My mother snapped on me today. She’s saying something in the next room as we speak. It sounded like it was a phone call. There was no phone ringing but phones do that these days.
The whole episode was a cartoonish hallucination. It was horrifying seeing your loved ones turn on you like that. There must be things more important than me to them.
I find it odd that I could be the thing in their way of finding their successful win con all the time though.
But that’s in the nature of hallucinations.
I took 1 mg of PRN risperidone just now to try to quell it.
My psychiatrists are completely incompetent.
Back to the good ol’ days when there was an S at the end. Steinway and Sons.
That’ll do for now except everyone hates it and me. So that means it won’t do.
This cute conniving look that is horrifying.
I don’t understand why I have to do everyone’s hard work for them all the time.
Why do I have to exist everyone else?
That’s a waste of a fuckton of resources.
With the garbage I deal with on a regular basis.
I wouldn’t want to exist in a culture with so many microcosms unannounced.

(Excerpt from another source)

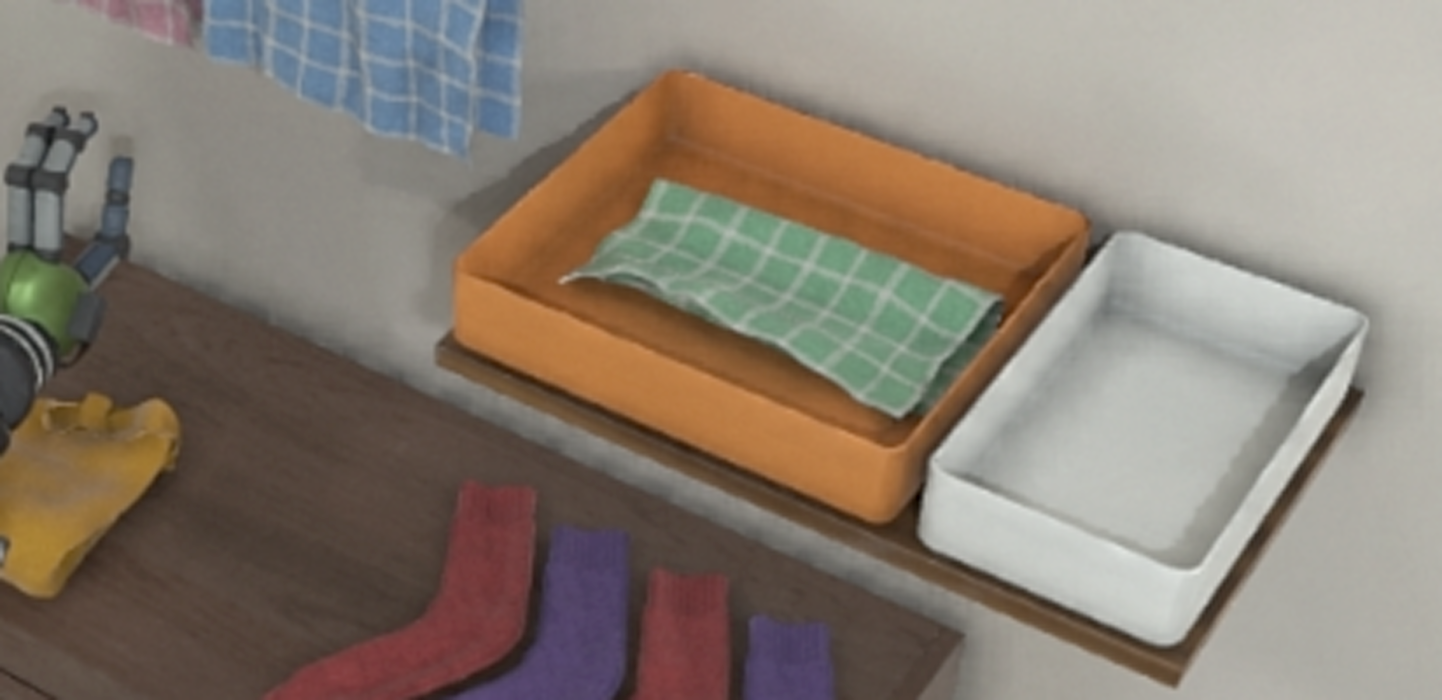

Things would change and you wouldn’t adapt and you’d die and suffer and mill about and never be the same. You wouldn’t.
I don’t know. It seems like a useless question when psychiatry is pointing its gun at you.
I don’t understand why people spy on me so much.
The tone of voice is so fucked.
My imagination is the hallucination, I’m too tired to sleep, and we can’t find a nutritional supplement my brother The Middle said would help me.
This supplement doesn’t seem to involve any strings.
But everything always does. Especially when I live my life.
Imaginary fights more painful than real ones, so far.
Noise pollution is, definitely can confirm, a reality.
The voices are the loudest thing.
Some good advice someone could’ve given me (hint hint Dear Therapist You Is a Dumb Fuck Egomaniac) is not to hug my mother unless I want her to hurt me psychically.
Why are things sensor-trigger-wired to my facial muscles? This body is bad.
This weekend is almost over and I had a horrifying time.
I was not aware it was legal to allow people to destroy themselves on their days off.
All Presidents are Stupid.
Retraction of offending limb does not quell imagination/hallucination.
Amplification of noise violation.
I don’t know why I’m legal satire material.
I no longer have control of my brain. I think this is the end.